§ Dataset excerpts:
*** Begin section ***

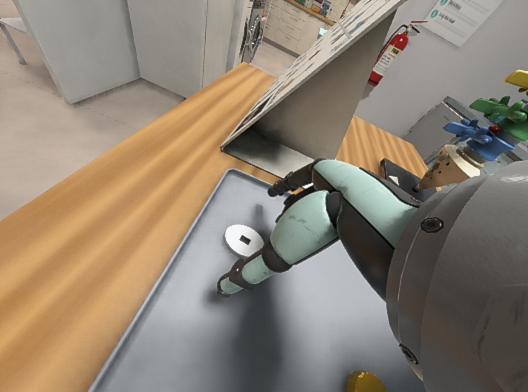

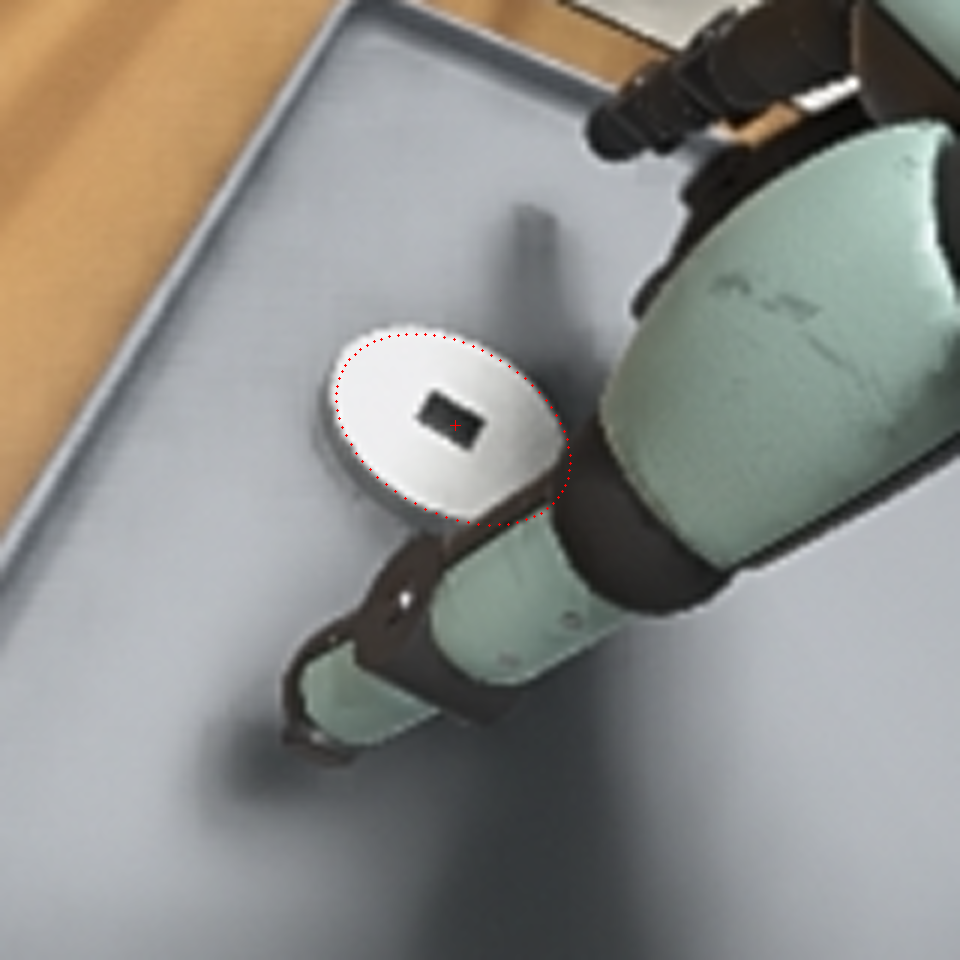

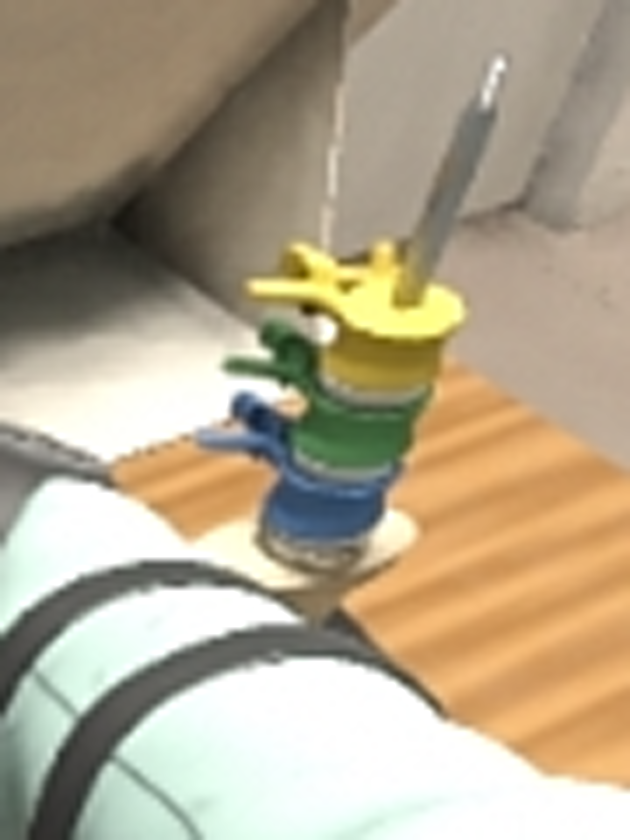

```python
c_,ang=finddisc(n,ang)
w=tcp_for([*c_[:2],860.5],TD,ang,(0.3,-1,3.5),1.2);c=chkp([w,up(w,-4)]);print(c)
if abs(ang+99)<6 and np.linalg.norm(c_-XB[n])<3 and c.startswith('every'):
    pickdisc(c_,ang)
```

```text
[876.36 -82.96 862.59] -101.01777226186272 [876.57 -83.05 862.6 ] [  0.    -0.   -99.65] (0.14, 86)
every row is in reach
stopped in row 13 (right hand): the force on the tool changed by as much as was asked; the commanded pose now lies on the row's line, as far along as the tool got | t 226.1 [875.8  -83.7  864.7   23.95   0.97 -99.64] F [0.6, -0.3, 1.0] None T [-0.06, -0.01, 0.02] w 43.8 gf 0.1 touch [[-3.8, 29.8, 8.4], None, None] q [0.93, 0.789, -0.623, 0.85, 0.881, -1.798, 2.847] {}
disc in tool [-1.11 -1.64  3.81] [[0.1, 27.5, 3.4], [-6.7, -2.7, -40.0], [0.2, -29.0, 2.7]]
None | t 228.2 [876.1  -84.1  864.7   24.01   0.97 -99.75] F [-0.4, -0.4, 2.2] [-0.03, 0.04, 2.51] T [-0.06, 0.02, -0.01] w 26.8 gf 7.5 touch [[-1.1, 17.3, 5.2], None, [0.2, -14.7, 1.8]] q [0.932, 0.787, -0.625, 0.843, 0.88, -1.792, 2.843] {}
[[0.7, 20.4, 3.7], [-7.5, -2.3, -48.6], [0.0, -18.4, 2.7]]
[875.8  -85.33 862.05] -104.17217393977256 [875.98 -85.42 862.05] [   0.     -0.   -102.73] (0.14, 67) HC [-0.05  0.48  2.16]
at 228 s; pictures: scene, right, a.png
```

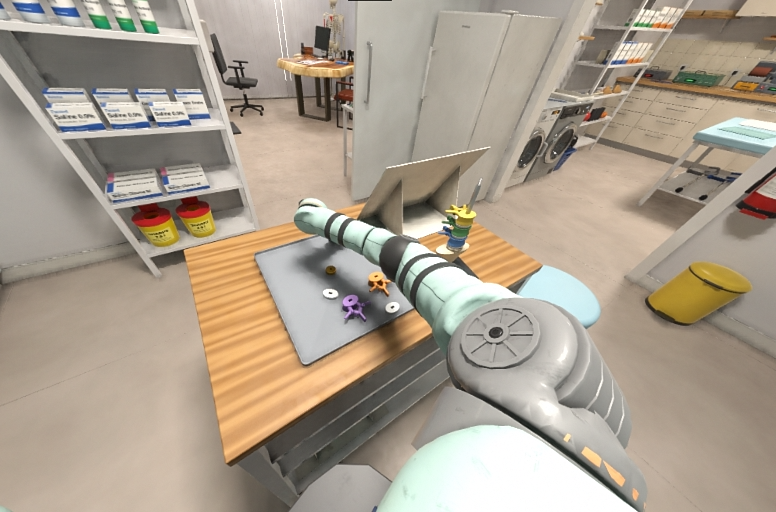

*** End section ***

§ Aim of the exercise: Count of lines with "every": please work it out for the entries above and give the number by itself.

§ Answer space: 2